= Ode (poem) =

1873 poem by Arthur O'Shaughnessy

"Ode" is a poem written by the English poet Arthur O'Shaughnessy and first published in 1873. It is the first poem in O'Shaughnessy's collection Music and Moonlight (1874).

==Text==

We are the music makers,
    And we are the dreamers of dreams,
Wandering by lone sea-breakers,
    And sitting by desolate streams; —
World-losers and world-forsakers,
    On whom the pale moon gleams:
Yet we are the movers and shakers
    Of the world for ever, it seems.

With wonderful deathless ditties
We build up the world's great cities,
    And out of a fabulous story
    We fashion an empire's glory:
One man with a dream, at pleasure,
    Shall go forth and conquer a crown;
And three with a new song's measure
    Can trample a kingdom down.

We, in the ages lying,
    In the buried past of the earth,
Built Nineveh with our sighing,
    And Babel itself in our mirth;
And o'erthrew them with prophesying
    To the old of the new world's worth;
For each age is a dream that is dying,
    Or one that is coming to birth.

A breath of our inspiration
Is the life of each generation;
    A wondrous thing of our dreaming
    Unearthly, impossible seeming —
The soldier, the king, and the peasant
    Are working together in one,
Till our dream shall become their present,
    And their work in the world be done.

They had no vision amazing
Of the goodly house they are raising;
    They had no divine foreshowing
    Of the land to which they are going:
But on one man's soul it hath broken,
    A light that doth not depart;
And his look, or a word he hath spoken,
    Wrought flame in another man's heart.

And therefore to-day is thrilling
With a past day's late fulfilling;
    And the multitudes are enlisted
    In the faith that their fathers resisted,
And, scorning the dream of to-morrow,
    Are bringing to pass, as they may,
In the world, for its joy or its sorrow,
    The dream that was scorned yesterday.

But we, with our dreaming and singing,
    Ceaseless and sorrowless we!
The glory about us clinging
    Of the glorious futures we see,
Our souls with high music ringing:
    O men! it must ever be
That we dwell, in our dreaming and singing,
    A little apart from ye.

For we are afar with the dawning
    And the suns that are not yet high,
And out of the infinite morning
    Intrepid you hear us cry —
How, spite of your human scorning,
    Once more God's future draws nigh,
And already goes forth the warning
    That ye of the past must die.

Great hail! we cry to the comers
    From the dazzling unknown shore;
Bring us hither your sun and your summers;
    And renew our world as of yore;
You shall teach us your song's new numbers,
    And things that we dreamed not before:
Yea, in spite of a dreamer who slumbers,
    And a singer who sings no more.

==Legacy==
The phrase "movers and shakers" (now used to describe powerful and worldly individuals and groups) originates here. It gained traction as a signifier for worldly and powerful people when Mabel Dodge Luhan used it as the subtitle and epigraph of her 1936 memoir.

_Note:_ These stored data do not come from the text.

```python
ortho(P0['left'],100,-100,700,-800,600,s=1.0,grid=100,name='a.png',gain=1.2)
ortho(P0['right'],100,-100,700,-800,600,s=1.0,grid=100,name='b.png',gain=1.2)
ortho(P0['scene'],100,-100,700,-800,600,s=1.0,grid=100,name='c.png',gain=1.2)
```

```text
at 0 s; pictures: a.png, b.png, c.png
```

The poem has also been set to music, or alluded to, many times. Sir Edward Elgar set the ode to music in 1912 in his work The Music Makers, Op. 69, dedicated to Elgar's old friend Nicholas Kilburn, and the first performance took place in 1912 at the Birmingham Triennial Music Festival. Performances available include: The Music Makers, with Sir Adrian Boult conducting the London Philharmonic Orchestra in 1975 (reissued 1999), paired with Elgar's The Dream of Gerontius; and the 2006 album Sea Pictures, paired with The Music Makers, Simon Wright conducting the Bournemouth Symphony Orchestra. Zoltán Kodály (1882–1967) set "Ode" to music in his work Music Makers, dedicated to Merton College, Oxford, on the occasion of its 700th anniversary in 1964. The first three stanzas of the poem are featured on the song "We Are the Music Makers" by Antoni O'Breskey, and is recited by Ronnie Drew.

The first two lines of the poem were recited by Gene Wilder as Willy Wonka in the film Willy Wonka & the Chocolate Factory (1971). Aphex Twin sampled Wilder's speech on "We are the Music Makers" from Selected Ambient Works 85-92.